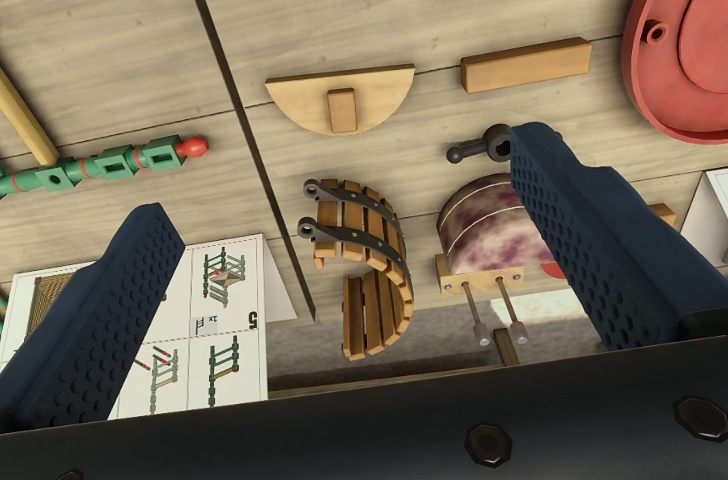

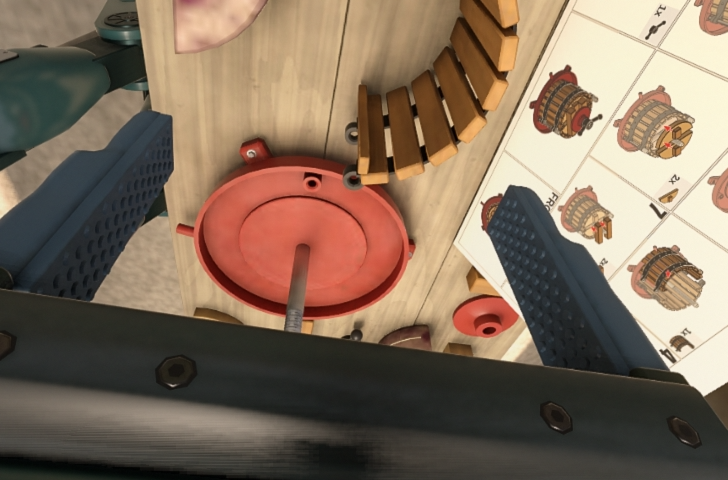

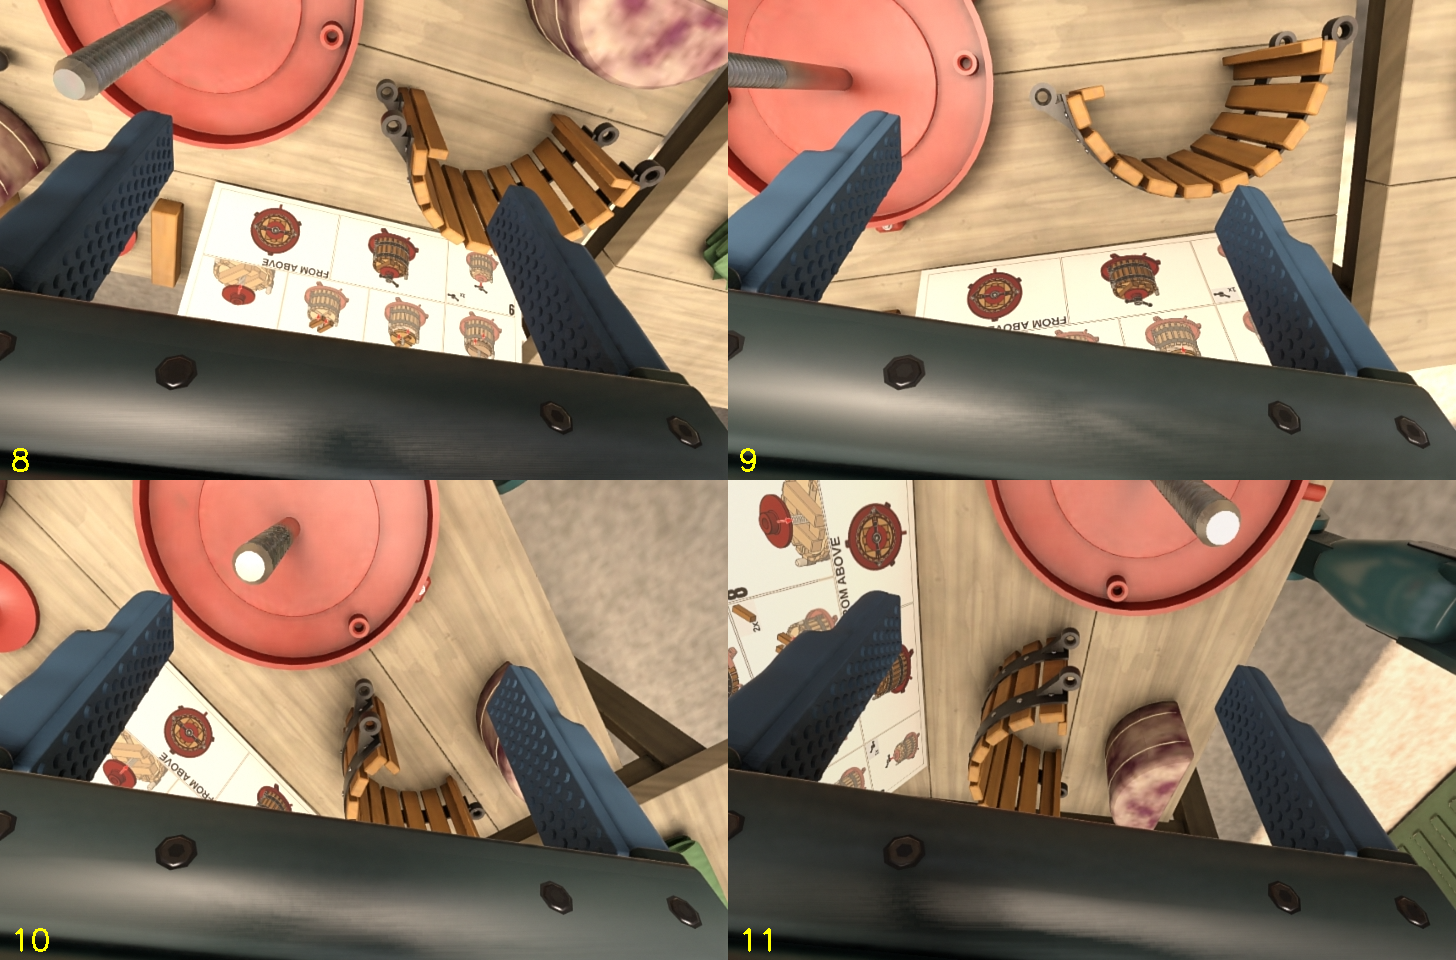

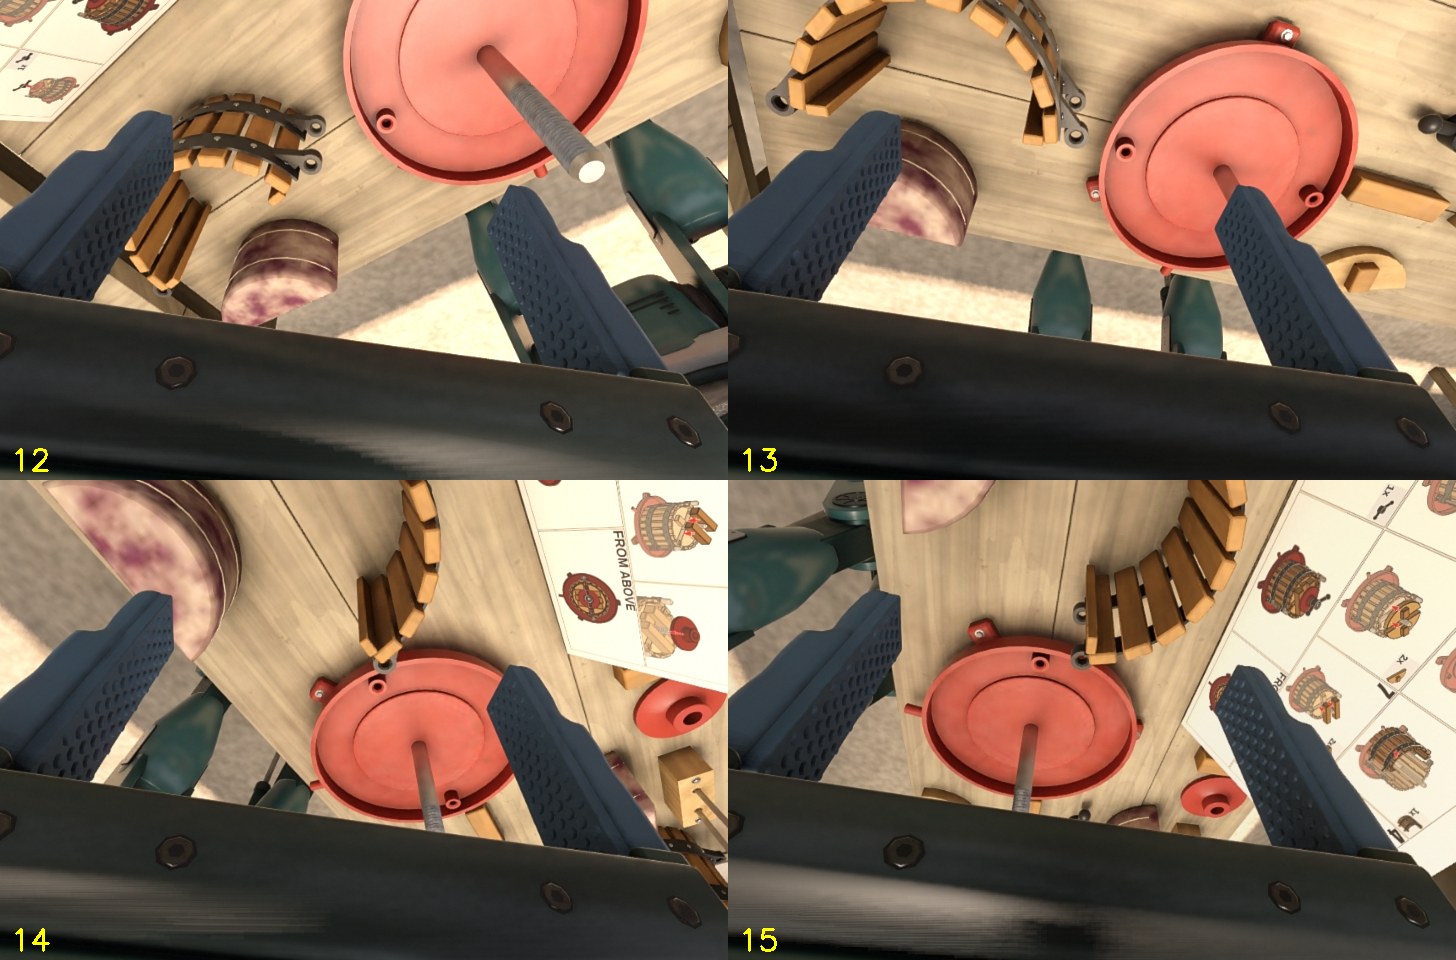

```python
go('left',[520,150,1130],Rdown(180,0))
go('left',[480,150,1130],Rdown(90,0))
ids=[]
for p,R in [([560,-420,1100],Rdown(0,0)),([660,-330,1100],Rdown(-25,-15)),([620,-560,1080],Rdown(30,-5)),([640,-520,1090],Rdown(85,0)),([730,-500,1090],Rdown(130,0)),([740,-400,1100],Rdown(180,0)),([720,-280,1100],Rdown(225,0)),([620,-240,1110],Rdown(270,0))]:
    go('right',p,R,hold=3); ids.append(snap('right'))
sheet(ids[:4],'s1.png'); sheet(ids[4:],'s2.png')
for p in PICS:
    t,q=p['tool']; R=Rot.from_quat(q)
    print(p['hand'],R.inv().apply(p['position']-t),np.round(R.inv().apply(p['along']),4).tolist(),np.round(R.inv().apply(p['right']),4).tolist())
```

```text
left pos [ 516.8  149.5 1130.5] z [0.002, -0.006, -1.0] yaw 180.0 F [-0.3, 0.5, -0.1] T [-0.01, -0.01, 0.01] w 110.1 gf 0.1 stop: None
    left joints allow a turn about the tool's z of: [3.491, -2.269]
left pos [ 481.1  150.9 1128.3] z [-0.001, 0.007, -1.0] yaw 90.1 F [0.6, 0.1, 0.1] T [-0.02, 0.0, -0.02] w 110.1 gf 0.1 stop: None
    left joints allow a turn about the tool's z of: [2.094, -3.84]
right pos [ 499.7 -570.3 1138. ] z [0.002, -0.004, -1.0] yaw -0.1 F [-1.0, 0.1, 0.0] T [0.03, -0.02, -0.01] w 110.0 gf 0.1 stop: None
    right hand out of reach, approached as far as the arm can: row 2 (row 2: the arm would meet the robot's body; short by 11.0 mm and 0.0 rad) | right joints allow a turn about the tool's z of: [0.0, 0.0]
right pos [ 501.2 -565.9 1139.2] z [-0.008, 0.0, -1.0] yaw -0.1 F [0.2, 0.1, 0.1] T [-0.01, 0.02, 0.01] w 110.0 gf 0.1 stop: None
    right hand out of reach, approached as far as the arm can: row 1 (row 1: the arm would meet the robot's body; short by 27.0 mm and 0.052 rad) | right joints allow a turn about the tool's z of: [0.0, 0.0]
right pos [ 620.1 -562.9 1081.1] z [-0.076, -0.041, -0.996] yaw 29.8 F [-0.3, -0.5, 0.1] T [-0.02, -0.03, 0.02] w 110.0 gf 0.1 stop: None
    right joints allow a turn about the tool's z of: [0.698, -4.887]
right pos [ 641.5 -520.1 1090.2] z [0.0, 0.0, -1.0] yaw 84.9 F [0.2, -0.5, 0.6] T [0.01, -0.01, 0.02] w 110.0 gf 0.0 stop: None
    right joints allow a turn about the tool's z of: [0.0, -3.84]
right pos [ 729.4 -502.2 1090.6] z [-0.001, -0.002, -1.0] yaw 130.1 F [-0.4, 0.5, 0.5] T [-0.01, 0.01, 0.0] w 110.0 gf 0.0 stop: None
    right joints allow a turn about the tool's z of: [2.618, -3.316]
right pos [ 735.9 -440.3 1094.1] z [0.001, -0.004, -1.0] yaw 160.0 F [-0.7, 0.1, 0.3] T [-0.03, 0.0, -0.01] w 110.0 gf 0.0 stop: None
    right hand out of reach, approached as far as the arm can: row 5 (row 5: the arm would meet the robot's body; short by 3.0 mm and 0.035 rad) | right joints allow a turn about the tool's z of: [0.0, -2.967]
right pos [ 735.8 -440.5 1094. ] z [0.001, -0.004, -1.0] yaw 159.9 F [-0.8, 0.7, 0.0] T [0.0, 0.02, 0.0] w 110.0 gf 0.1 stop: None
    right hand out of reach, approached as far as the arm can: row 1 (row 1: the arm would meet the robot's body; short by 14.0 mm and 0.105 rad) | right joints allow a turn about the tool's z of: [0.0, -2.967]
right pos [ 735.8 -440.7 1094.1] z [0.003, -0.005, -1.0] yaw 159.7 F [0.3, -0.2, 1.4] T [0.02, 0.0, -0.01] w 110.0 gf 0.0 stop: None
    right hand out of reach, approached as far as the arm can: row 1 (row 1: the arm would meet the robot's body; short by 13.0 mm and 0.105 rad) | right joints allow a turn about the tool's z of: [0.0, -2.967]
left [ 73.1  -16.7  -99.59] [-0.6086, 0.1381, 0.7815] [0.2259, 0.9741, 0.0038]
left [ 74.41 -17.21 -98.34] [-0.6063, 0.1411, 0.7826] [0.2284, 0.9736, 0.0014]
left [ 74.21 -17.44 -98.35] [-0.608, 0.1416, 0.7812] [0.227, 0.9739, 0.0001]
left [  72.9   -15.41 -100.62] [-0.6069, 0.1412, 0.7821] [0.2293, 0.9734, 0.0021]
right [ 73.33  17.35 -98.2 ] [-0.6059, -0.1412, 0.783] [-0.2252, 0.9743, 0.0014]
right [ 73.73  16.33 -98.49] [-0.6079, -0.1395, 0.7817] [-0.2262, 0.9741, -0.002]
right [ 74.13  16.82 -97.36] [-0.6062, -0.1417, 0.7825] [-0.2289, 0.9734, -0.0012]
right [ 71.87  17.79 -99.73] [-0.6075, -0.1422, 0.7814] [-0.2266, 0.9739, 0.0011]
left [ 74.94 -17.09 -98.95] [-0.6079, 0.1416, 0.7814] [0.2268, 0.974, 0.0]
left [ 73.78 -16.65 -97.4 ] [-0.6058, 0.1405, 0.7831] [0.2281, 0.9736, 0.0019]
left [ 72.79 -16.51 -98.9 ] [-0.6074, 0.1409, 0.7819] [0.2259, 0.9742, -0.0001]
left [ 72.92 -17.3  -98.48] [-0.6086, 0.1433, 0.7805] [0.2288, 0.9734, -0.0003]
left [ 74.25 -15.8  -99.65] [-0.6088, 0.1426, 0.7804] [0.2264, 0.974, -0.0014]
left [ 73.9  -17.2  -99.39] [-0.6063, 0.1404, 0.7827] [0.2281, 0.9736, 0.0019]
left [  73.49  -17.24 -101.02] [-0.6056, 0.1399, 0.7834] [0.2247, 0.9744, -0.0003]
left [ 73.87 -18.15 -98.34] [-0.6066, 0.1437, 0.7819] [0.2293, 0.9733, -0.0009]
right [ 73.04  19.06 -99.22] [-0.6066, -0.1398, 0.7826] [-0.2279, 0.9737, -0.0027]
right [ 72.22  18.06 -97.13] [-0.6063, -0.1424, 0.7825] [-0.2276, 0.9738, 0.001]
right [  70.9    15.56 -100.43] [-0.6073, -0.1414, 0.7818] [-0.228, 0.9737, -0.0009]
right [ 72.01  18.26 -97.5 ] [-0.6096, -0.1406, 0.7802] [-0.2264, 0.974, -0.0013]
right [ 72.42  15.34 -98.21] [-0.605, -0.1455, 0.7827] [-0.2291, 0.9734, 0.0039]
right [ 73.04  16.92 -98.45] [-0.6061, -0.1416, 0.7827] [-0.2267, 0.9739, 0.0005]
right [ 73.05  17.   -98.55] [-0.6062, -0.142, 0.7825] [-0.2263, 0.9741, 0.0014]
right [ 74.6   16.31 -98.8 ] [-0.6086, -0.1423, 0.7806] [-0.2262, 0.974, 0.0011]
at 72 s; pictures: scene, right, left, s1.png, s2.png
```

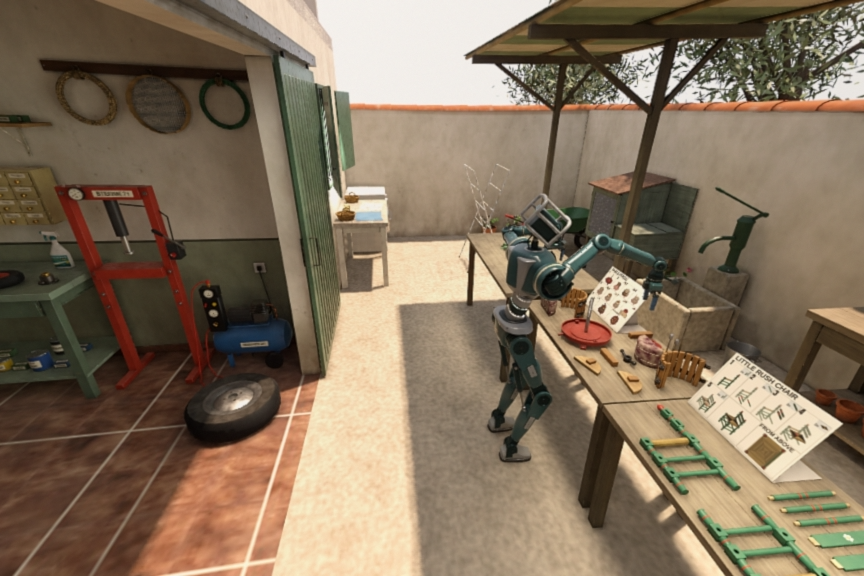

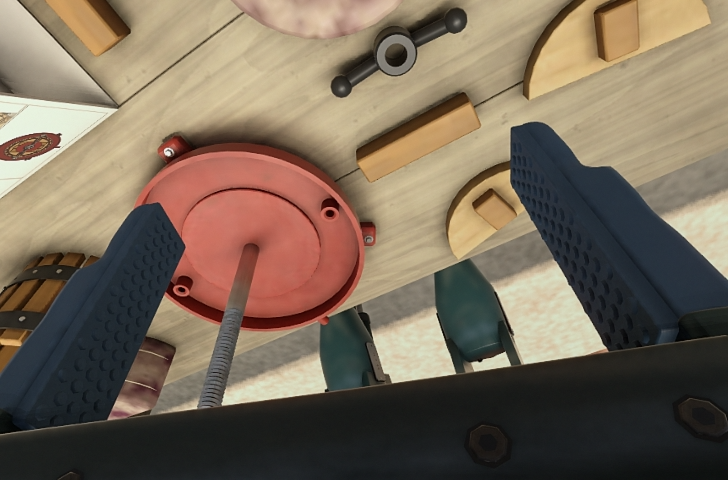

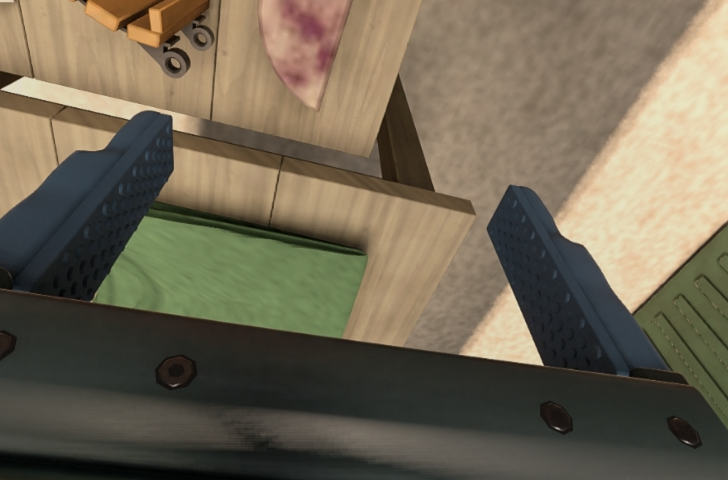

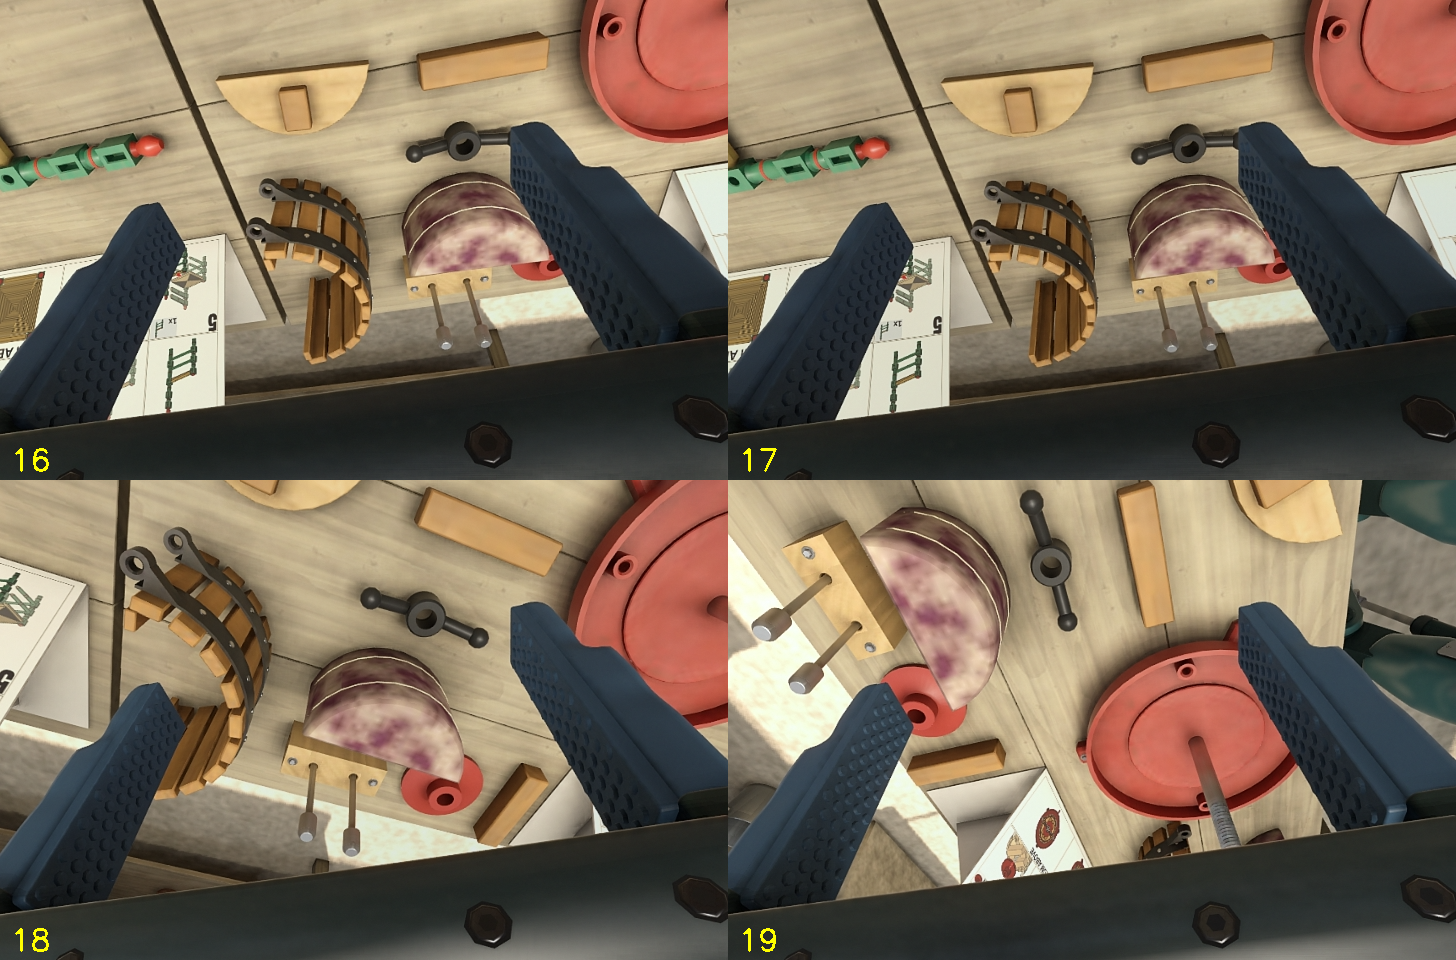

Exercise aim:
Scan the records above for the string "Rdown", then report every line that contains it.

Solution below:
go('left',[520,150,1130],Rdown(180,0))
go('left',[480,150,1130],Rdown(90,0))
for p,R in [([560,-420,1100],Rdown(0,0)),([660,-330,1100],Rdown(-25,-15)),([620,-560,1080],Rdown(30,-5)),([640,-520,1090],Rdown(85,0)),([730,-500,1090],Rdown(130,0)),([740,-400,1100],Rdown(180,0)),([720,-280,1100],Rdown(225,0)),([620,-240,1110],Rdown(270,0))]:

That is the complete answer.